Déformation professionnelle : chaque année, mon anniversaire me ramène au 12 octobre 1967 et au tableau de toute une époque – avec, sous-jacente, cette question forcément nombriliste : « dans quel monde ai-je vu le jour ? »
En ce temps-là, l’Europe était enfin remise du grand cataclysme des années 1940, et la France, enfin sortie du bourbier colonial. Au lendemain de la Guerre des Six-Jours, et sur fond de conflit au Vietnam et au Biafra, le général de Gaulle évoquait, depuis la Pologne, « l’Europe, de l’Atlantique à l’Oural »… Les Français le suivaient sur les sentiers épiques d’une ultime épopée, entre la mise sur pied de la force de frappe et l’installation d’une société de consommation, entre le lancement du paquebot France et les premiers essais de Concorde… Ils étaient, ces Français – à peine plus de six mois avant le grand basculement socio-culturel de Mai 68 – ballotés entre une douceur de vivre bon-enfant et la dureté foncière de modes de vie plus rigides.

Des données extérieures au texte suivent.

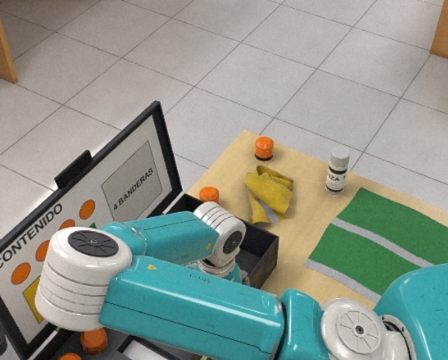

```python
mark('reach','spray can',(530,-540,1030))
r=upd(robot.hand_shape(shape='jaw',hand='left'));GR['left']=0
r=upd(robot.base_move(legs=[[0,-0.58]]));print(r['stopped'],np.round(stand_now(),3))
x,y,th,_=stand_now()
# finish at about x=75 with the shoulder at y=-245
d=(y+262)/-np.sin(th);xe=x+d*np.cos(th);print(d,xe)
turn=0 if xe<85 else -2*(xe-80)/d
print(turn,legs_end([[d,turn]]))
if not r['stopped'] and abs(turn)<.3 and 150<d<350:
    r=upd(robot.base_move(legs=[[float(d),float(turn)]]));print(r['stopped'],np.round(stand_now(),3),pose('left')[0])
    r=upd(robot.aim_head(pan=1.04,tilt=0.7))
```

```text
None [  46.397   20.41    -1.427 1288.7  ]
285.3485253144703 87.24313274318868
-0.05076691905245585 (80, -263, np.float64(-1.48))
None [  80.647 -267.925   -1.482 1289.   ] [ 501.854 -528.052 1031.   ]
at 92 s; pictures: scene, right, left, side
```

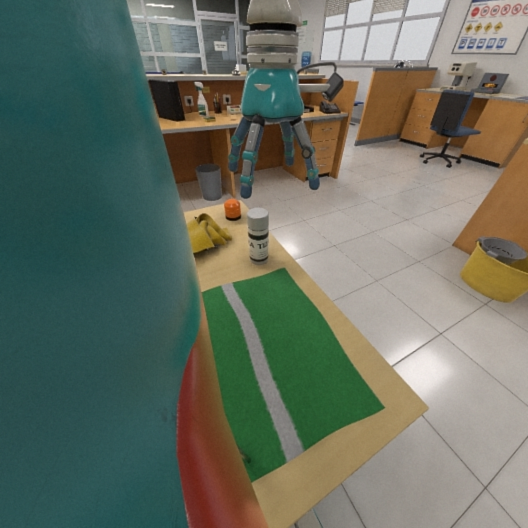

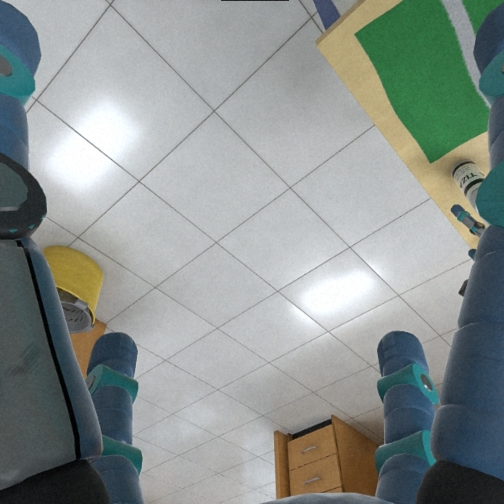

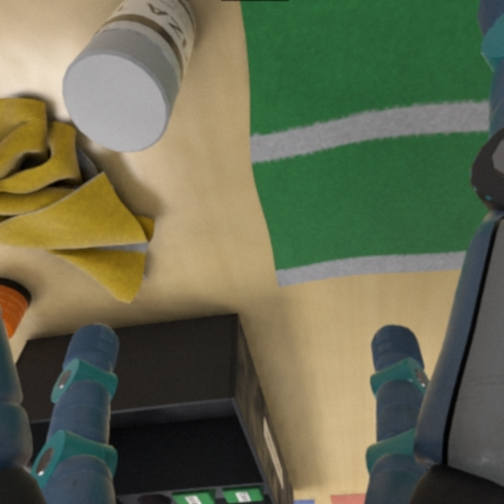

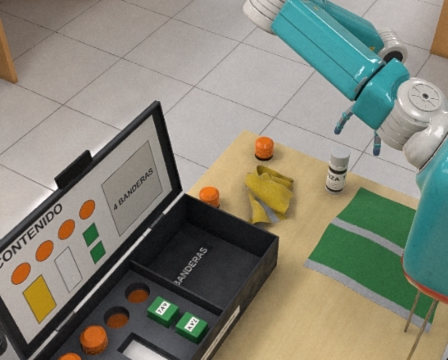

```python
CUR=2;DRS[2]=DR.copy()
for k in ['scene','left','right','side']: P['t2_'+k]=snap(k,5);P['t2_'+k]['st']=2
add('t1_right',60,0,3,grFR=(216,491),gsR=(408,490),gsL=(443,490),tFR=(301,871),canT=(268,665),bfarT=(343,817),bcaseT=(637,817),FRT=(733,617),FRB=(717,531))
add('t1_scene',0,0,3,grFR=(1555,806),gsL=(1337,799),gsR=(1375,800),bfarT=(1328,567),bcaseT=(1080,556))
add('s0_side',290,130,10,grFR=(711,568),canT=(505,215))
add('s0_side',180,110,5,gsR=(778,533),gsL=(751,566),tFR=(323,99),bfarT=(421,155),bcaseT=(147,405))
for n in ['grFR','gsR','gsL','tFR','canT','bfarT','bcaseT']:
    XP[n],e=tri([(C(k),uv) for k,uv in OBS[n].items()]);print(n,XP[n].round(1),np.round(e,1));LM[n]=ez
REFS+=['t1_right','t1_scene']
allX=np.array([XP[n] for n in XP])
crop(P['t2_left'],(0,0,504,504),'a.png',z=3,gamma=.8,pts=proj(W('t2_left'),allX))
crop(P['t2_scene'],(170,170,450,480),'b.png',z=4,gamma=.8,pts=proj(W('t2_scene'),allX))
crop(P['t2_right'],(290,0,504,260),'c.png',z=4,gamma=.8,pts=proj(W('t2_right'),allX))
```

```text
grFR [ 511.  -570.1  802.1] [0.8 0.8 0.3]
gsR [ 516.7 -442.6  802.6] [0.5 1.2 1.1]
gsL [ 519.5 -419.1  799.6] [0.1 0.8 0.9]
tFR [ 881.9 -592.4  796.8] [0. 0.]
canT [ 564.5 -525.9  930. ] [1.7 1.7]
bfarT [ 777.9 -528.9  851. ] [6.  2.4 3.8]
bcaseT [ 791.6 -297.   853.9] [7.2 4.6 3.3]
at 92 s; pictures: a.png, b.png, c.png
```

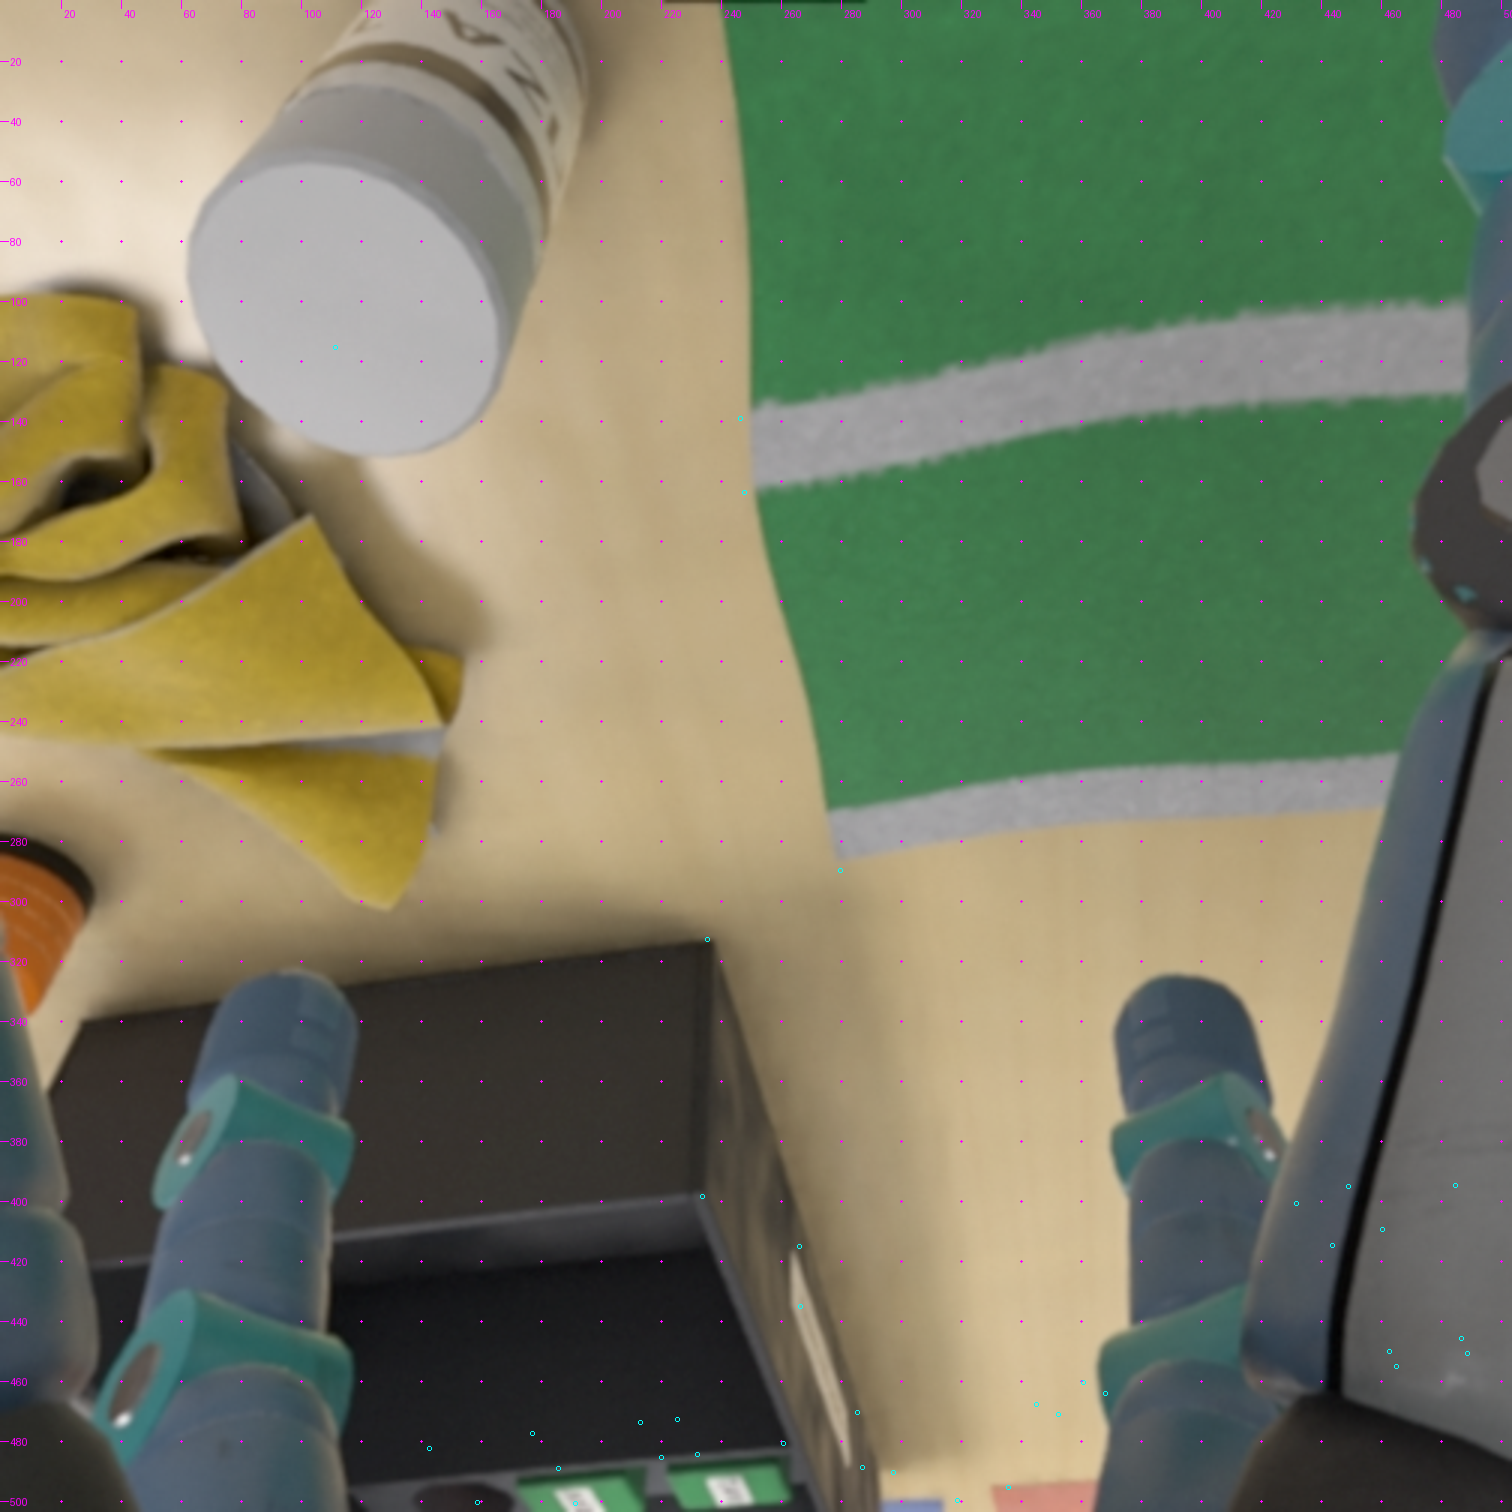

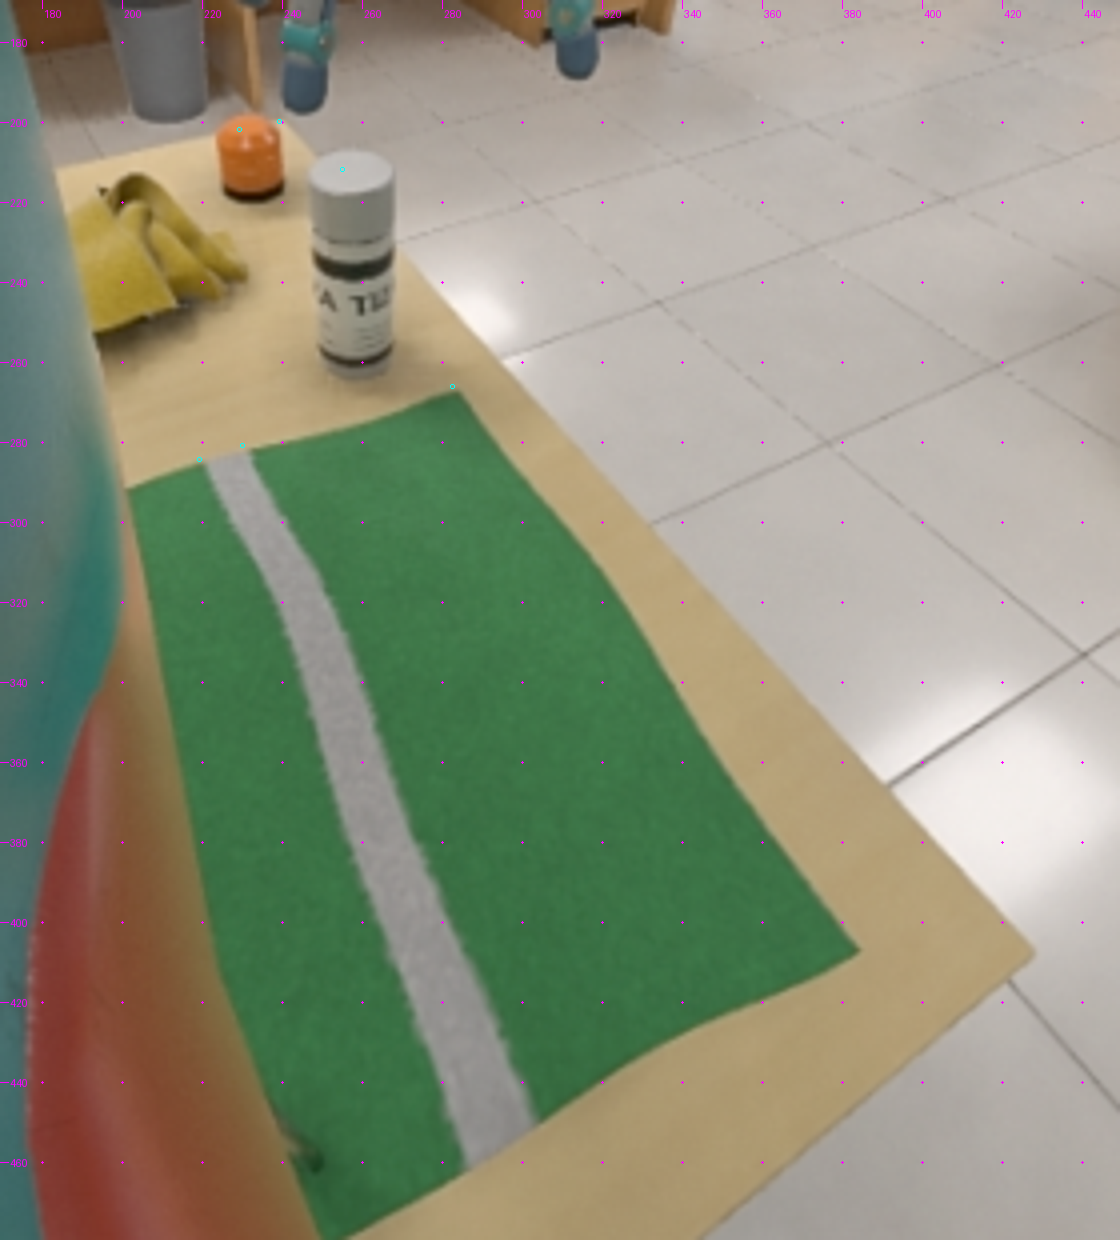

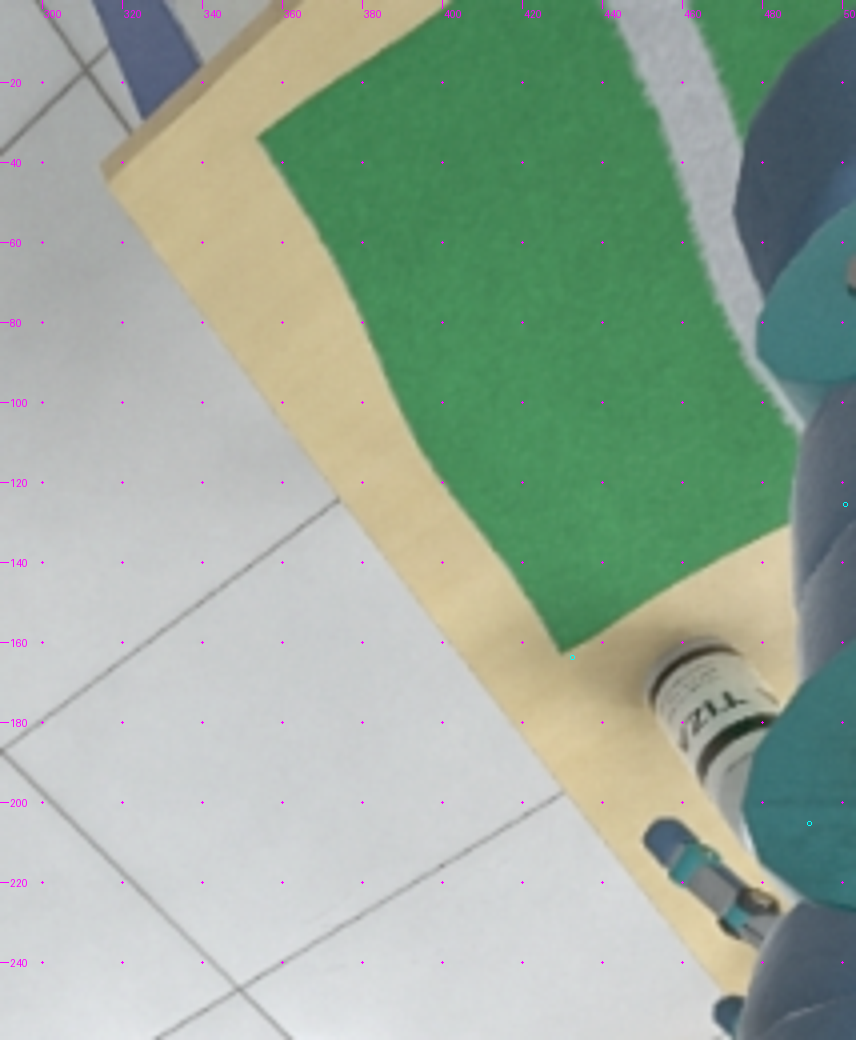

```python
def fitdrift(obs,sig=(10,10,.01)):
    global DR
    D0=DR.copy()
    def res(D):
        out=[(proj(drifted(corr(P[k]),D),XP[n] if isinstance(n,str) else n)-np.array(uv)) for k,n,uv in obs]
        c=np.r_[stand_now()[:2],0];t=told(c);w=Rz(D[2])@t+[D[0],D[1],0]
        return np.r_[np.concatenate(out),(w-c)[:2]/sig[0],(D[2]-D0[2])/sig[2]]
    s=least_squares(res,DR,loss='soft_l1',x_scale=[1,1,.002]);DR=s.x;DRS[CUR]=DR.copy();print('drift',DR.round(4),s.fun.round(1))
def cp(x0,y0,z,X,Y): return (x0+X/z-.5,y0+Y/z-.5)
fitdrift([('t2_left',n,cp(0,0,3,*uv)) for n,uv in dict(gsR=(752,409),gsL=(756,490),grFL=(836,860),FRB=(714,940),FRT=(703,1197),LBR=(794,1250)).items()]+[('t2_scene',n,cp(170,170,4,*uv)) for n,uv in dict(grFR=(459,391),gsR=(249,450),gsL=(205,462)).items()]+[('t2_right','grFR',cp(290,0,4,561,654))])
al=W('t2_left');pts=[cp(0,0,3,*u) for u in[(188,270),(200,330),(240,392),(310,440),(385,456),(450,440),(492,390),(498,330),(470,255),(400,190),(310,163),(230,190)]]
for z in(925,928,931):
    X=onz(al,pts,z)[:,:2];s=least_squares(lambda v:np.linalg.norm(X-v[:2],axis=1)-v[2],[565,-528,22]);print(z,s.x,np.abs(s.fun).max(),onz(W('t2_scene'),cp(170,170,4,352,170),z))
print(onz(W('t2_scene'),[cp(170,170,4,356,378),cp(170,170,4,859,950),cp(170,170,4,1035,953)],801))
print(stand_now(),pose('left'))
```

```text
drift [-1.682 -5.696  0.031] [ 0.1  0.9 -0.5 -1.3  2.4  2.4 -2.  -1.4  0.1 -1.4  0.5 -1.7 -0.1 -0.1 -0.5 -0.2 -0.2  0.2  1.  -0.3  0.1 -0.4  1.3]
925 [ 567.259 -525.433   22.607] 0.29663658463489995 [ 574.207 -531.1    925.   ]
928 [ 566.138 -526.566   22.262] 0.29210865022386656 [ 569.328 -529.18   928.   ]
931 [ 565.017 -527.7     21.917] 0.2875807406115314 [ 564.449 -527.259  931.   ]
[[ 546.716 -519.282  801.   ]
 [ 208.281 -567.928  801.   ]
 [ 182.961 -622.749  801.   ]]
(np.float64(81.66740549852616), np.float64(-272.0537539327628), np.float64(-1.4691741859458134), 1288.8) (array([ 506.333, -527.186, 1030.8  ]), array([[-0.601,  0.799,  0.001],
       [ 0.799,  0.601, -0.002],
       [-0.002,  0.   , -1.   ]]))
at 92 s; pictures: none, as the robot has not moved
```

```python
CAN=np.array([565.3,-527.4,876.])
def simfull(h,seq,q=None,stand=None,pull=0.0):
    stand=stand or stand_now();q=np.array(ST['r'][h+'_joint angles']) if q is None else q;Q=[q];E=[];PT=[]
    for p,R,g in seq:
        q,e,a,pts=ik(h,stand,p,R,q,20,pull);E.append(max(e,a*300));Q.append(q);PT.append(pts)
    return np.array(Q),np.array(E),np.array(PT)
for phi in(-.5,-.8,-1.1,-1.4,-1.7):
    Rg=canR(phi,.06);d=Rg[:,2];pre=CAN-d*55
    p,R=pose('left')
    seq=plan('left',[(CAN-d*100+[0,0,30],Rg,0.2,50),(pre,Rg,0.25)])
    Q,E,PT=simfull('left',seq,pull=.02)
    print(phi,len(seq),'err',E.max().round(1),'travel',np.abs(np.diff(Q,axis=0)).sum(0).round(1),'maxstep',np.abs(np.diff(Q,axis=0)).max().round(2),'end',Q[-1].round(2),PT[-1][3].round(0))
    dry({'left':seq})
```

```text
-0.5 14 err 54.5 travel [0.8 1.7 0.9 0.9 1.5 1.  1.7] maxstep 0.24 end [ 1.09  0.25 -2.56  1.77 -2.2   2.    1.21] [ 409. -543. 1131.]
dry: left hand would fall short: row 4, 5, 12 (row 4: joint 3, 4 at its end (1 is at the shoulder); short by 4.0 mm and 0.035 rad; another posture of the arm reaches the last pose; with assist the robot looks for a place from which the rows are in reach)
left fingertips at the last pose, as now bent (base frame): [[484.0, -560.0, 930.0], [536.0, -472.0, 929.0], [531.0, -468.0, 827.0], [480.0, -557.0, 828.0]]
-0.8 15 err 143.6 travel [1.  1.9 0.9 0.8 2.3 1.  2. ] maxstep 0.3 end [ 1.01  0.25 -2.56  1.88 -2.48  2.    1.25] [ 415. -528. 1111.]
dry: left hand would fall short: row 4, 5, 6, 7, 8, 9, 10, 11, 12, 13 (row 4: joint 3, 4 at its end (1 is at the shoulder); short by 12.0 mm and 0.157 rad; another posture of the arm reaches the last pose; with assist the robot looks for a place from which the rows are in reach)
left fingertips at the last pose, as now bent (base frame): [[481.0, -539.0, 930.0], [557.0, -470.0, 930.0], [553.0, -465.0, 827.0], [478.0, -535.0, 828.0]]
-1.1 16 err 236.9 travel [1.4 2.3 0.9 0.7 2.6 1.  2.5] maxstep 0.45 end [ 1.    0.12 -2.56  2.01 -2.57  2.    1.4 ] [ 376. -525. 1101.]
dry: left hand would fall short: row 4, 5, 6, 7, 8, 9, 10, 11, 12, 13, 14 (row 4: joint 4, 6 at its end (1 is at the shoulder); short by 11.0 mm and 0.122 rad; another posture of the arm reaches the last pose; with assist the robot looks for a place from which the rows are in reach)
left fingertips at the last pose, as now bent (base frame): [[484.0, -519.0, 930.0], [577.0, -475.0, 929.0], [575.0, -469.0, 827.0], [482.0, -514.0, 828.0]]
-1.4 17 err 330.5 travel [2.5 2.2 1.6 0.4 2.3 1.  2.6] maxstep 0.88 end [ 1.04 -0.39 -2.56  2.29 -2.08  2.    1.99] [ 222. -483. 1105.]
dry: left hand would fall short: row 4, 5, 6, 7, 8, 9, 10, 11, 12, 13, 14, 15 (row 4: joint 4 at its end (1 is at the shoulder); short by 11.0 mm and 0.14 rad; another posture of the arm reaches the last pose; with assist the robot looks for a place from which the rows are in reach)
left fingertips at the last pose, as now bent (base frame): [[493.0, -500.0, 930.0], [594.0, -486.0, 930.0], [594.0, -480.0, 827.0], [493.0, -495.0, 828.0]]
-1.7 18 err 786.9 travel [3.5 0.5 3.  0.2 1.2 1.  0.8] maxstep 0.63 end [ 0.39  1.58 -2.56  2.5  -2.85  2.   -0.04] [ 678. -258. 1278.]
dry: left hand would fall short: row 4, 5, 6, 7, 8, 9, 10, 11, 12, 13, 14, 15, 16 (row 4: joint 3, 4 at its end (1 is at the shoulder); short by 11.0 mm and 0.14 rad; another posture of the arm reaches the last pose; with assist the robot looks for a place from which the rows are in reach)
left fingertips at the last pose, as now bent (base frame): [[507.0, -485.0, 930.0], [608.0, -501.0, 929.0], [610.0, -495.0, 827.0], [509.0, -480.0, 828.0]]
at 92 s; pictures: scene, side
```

Notre peuple était-il, pour reprendre une question posée la semaine dernière par le magazine Marianne, plus heureux il y a quarante-six ans ?
D’un côté, il paraît certain que les gens d’alors se nourrissaient mieux, s’amusaient davantage et étaient à la fois plus optimistes et moins stressés que ceux d’aujourd’hui. D’un autre, ils étaient moins bien pris en charge, moins bien soignés, moins écoutés et accompagnés… C’était une époque sans chasse aux fumeurs, sans dépistage du cancer et sans permis à points, sans garde-fous autour des piscines, des ascenseurs et des voies du métro…
Mais ce qui, me semble-t-il, marque une différence essentielle, c’était la liberté de pensée et d’expression qui devait y régner ; depuis lors, les libertés se sont accrues dans maints domaines, les codes sociaux ont volé en éclat, les médias ont acquis plus d’autonomie, les moyens d’expression ont cru dans des proportions folles – et cependant il est plus difficile, incomparablement, de faire entendre une opinion divergente ou simplement différente. La police de la pensée n’a plus besoin de censeurs et d’inquisiteurs patentés ; elle a désormais gagné les esprits, pour les formater en douceur, à coup d’autocensure et de conformisme intégré.